Terapêuticas hipouricemiantes para prevenir ou atrasar a progressão da doença renal crónica

Qual é o problema?

Existe alguma evidência sugerindo que os doentes com níveis de ácido úrico no sangue mais elevados podem ter maior risco de desenvolver doença renal ou de agravar doença renal prévia. Este estudo pretende responder à seguinte pergunta de investigação “Será que ao reduzirmos o valor de ácido úrico no sangue com determinado tratamento, o doente ficará protegido de apresentar agravamento da função renal ou de desenvolver lesão renal?”

A lesão de longa duração do rim (doença renal crónica) é um problema crescente a nível mundial. Com o agravamento da lesão renal, verifica-se um aumento do risco de doença cardíaca e morte, bem como de maior necessidade de realizar diálise se a função dos rins cessar. Existe muita investigação a ser realizada com o objetivo de reduzir a ocorrência de lesão renal e o agravamento de lesão renal prévia. Tal tem como objetivo reduzir a mortalidade, a doença cardíaca e a necessidade de realizar diálise.

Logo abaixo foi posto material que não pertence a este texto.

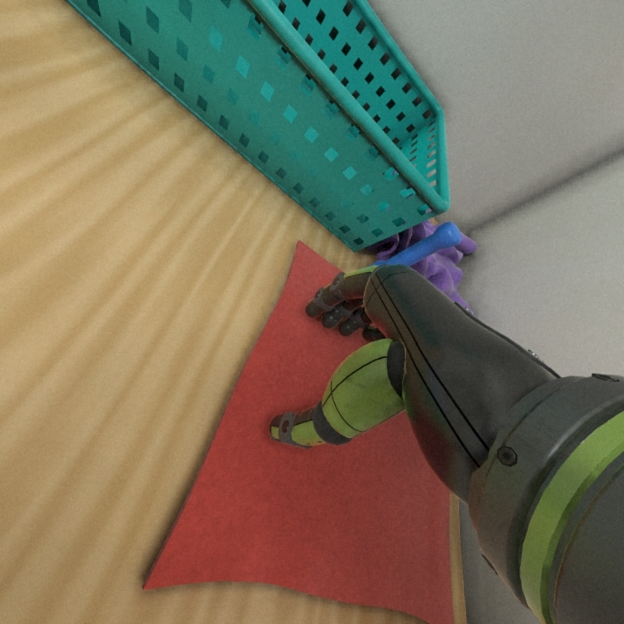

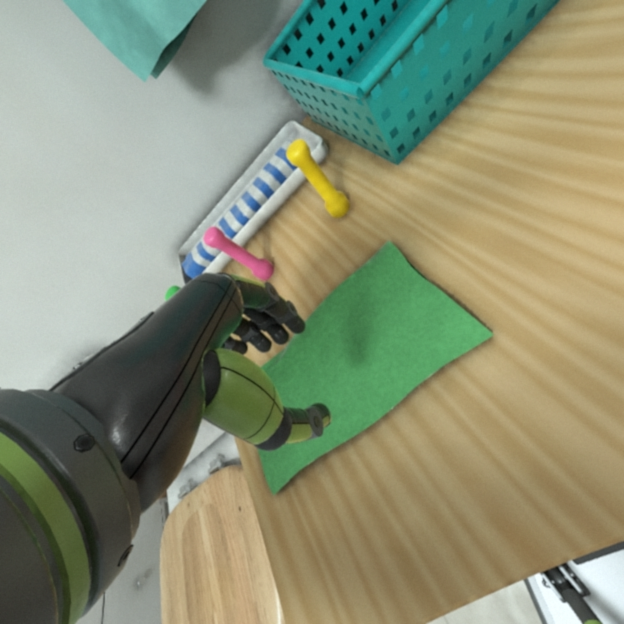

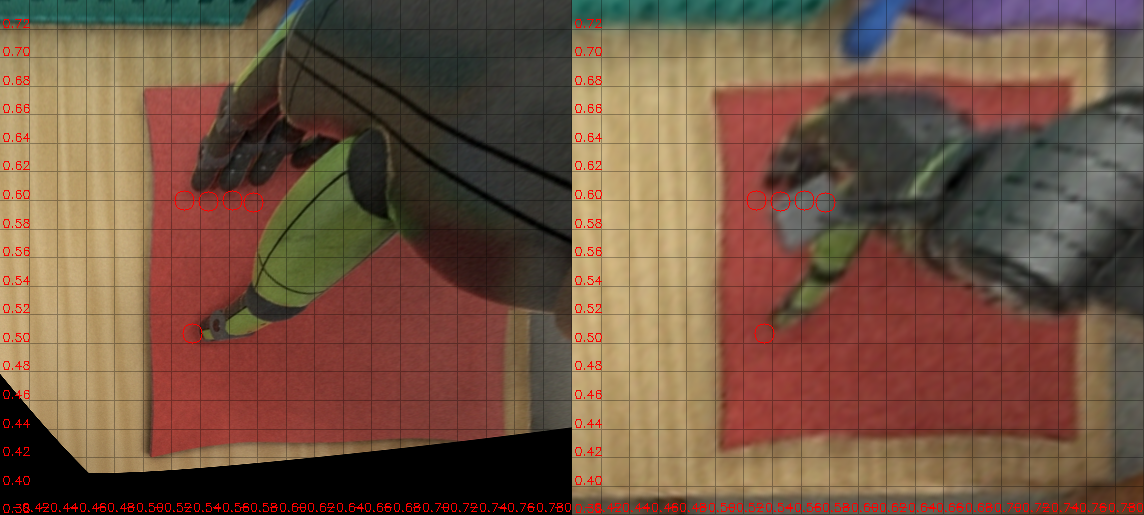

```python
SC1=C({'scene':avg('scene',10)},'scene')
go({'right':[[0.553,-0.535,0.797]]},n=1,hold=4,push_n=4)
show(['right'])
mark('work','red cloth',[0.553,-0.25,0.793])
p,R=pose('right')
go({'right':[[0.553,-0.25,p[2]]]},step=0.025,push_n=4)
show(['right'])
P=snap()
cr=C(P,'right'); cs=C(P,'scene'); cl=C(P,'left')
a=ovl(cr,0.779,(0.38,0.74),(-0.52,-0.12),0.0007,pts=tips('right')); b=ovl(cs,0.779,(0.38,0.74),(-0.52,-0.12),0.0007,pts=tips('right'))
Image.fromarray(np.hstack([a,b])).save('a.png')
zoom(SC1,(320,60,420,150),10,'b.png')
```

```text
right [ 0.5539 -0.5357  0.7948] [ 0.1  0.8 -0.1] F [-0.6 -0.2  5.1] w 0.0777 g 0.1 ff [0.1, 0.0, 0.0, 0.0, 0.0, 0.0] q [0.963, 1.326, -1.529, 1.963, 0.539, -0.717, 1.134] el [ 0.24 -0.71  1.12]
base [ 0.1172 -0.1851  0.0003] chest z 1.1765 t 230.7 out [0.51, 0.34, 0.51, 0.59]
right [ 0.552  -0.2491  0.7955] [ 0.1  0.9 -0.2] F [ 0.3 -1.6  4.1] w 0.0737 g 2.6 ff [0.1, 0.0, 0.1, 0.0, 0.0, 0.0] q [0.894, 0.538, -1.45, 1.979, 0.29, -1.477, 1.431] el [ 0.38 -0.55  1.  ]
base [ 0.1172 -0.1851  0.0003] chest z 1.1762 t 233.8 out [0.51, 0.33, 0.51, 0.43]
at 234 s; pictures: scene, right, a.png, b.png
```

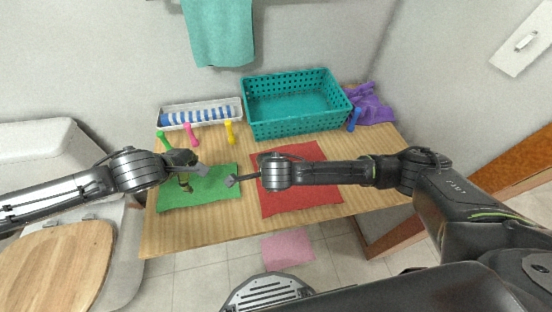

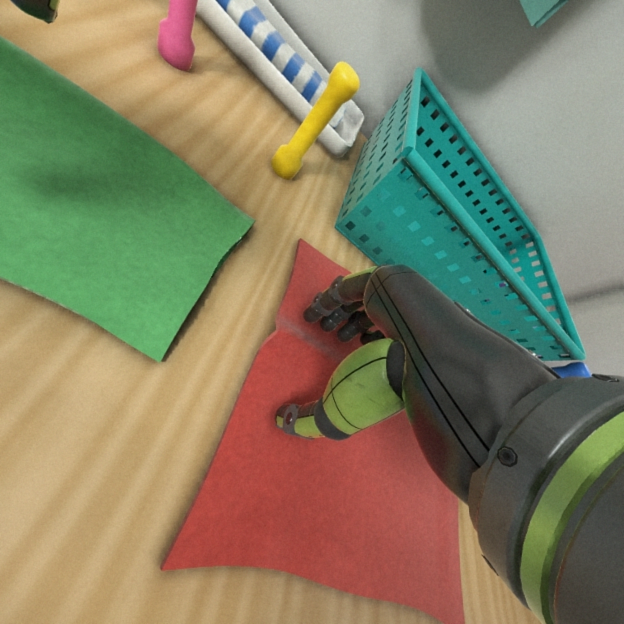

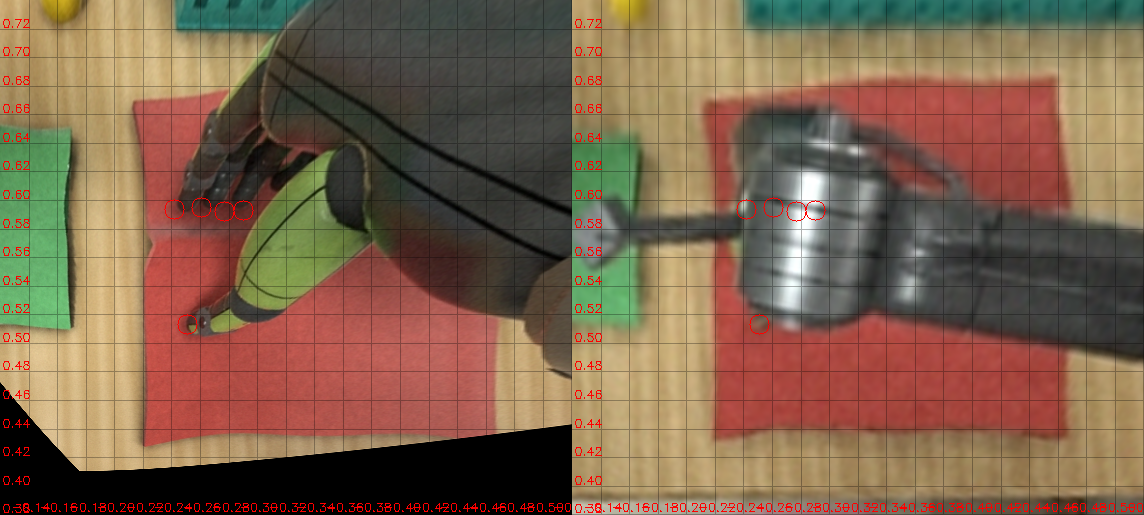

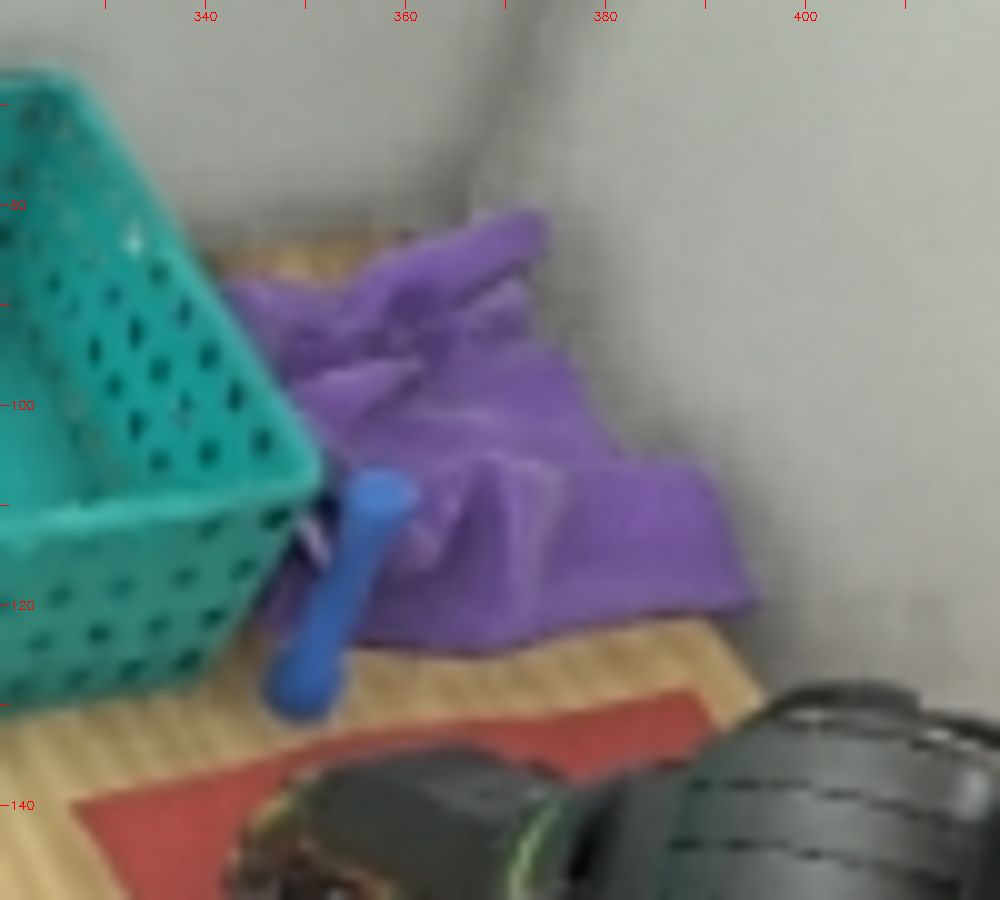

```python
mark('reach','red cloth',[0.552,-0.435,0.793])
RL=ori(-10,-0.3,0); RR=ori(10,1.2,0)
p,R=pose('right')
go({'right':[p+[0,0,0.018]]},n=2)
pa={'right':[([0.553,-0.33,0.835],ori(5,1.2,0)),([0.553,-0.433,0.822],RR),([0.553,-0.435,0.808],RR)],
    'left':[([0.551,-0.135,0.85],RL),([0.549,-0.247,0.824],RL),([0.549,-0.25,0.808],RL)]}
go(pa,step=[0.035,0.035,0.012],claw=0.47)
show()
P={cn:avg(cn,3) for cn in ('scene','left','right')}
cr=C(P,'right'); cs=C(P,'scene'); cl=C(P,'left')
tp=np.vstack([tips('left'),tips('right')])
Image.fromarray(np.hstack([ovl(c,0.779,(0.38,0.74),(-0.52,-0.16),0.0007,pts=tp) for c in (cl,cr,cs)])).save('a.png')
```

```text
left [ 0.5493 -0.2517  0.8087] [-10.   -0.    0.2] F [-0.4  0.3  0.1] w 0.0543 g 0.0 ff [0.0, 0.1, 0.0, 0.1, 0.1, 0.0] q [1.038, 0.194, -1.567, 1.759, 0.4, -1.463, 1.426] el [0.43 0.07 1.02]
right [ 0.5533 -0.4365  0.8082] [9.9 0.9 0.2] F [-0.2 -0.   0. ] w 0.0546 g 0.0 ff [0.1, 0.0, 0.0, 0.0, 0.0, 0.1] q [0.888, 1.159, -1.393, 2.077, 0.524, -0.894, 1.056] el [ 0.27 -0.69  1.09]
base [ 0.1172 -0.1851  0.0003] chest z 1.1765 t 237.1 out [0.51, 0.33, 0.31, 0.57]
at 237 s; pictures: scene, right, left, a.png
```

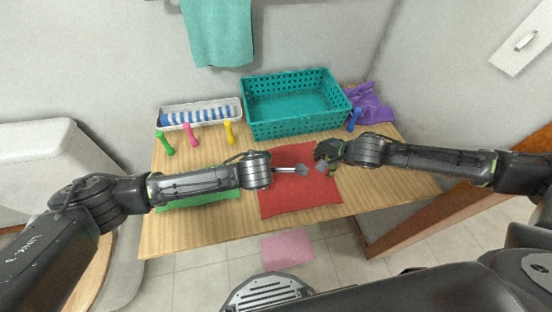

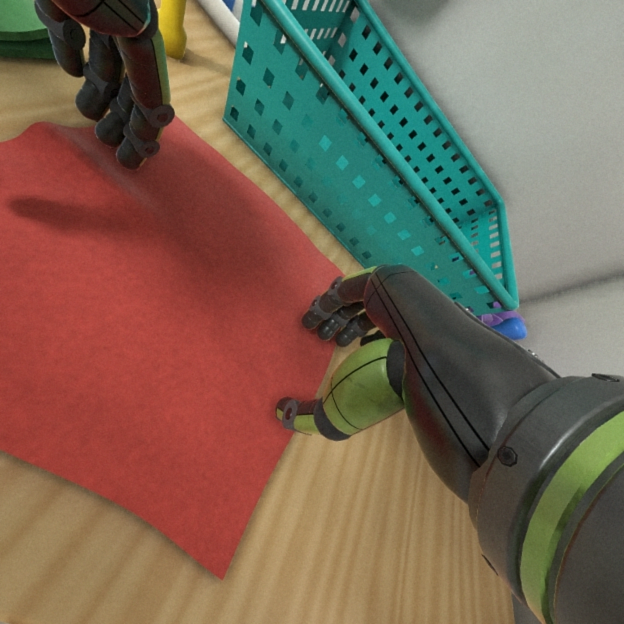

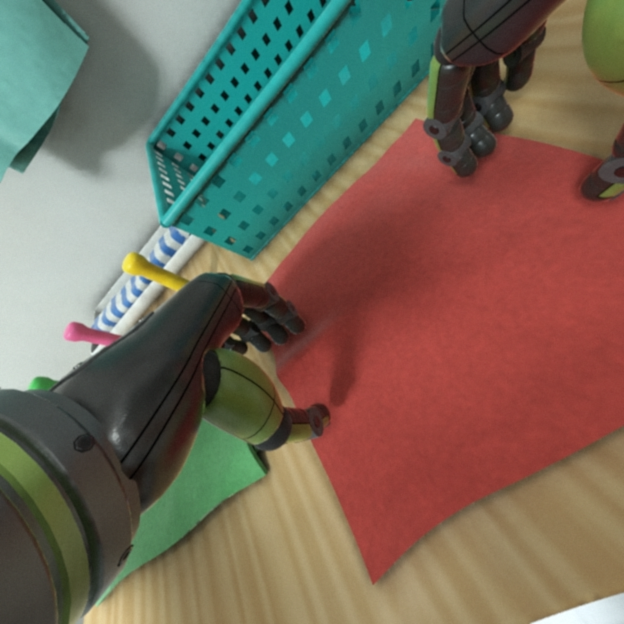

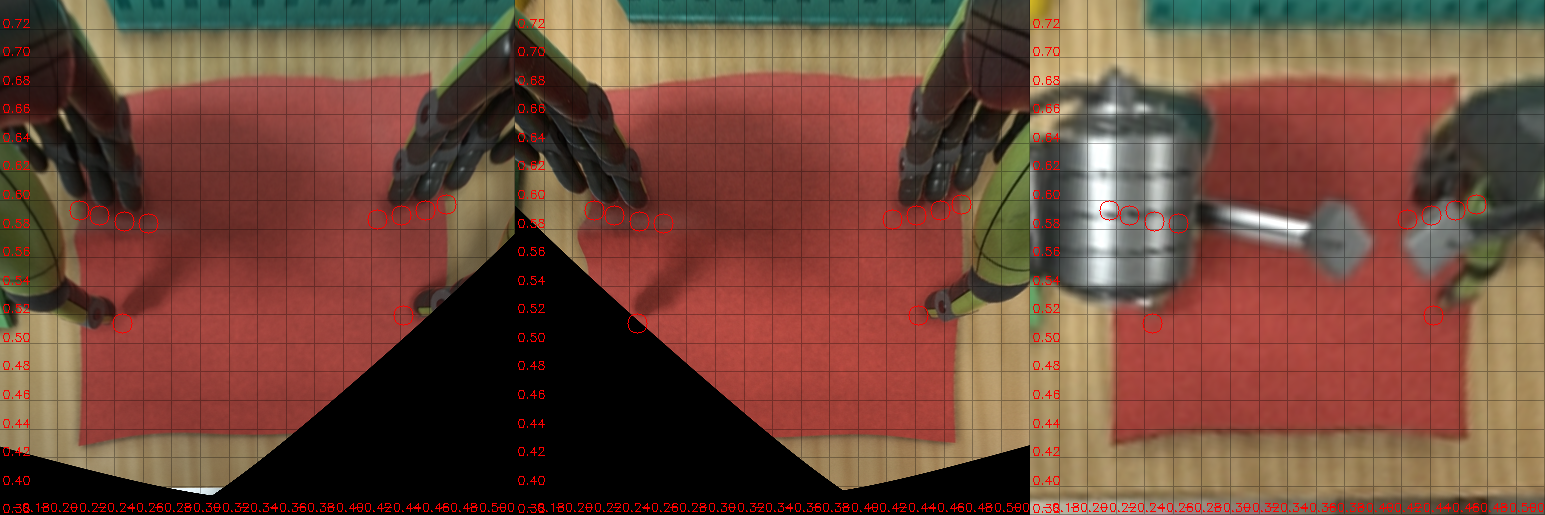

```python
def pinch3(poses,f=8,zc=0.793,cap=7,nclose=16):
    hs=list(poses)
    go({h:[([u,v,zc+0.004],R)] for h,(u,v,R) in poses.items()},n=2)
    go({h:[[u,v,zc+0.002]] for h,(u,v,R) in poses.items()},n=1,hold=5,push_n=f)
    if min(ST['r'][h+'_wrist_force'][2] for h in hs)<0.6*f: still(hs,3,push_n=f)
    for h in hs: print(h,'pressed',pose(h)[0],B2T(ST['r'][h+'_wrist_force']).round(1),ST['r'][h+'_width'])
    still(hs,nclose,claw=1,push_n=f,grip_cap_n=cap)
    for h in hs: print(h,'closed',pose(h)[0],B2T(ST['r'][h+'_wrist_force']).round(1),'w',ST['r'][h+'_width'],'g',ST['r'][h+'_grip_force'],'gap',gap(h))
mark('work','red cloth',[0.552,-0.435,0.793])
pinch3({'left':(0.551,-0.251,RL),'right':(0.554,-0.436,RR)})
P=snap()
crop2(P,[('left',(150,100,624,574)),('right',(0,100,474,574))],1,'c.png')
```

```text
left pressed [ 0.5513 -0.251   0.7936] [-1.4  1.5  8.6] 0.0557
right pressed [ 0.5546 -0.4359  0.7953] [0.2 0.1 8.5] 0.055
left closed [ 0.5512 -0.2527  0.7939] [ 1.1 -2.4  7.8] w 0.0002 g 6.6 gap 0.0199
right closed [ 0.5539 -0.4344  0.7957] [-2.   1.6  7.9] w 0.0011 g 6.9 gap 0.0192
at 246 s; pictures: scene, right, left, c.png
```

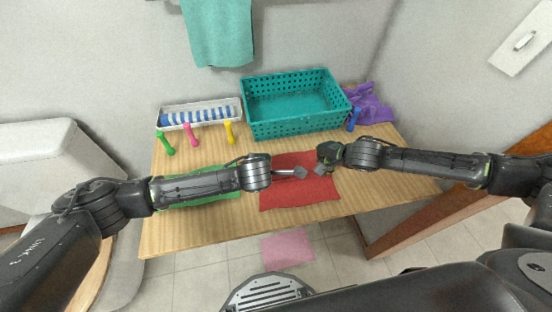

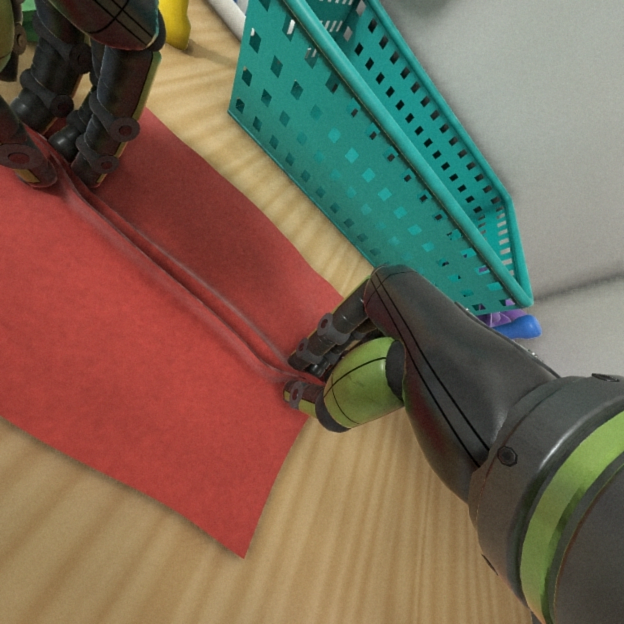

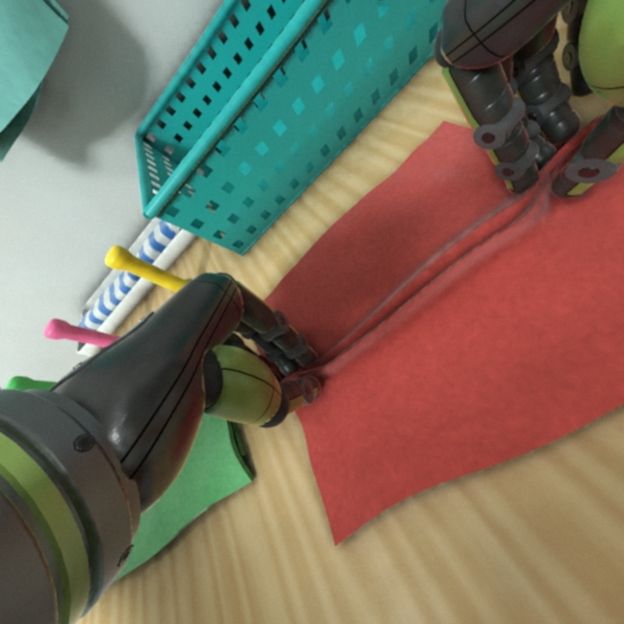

O ácido úrico, ou urato, é um produto final da degradação do ADN, encontrando-se presente no organismo. Considera-se que níveis aumentados de urato poderão lesar o coração e os vasos sanguíneos bem como possivelmente o rim. Em doentes renais, verifica-se ocorrer um aumento do nível de urato no sangue, à medida que a lesão renal agrava. Suspeita-se cada vez mais que o aumento do nível de urato no sangue em doentes renais poderá não ser apenas resultado da lesão renal, mas contribuir também para piorar esta doença.

O que fizemos?

Colhemos dados dos estudos nos quais a terapêutica hipouricemiante foi utilizada durante mais de 3 meses e que reportaram dados sobre mortalidade, pressão arterial e função dos rins nos seus resultados.

Doze estudos incluindo 1187 participantes foram incluídos na revisão. Os estudos duraram entre quatro meses e dois anos. Os tipos de doentes incluídos variaram entre estudos, tendo sido incluídos doentes com diabetes, insuficiência cardíaca e doença renal crónica.

O que descobrimos?

A qualidade dos estudos incluídos foi difícil de aferir devido a falta de informação. No entanto, os estudos não foram de alta qualidade.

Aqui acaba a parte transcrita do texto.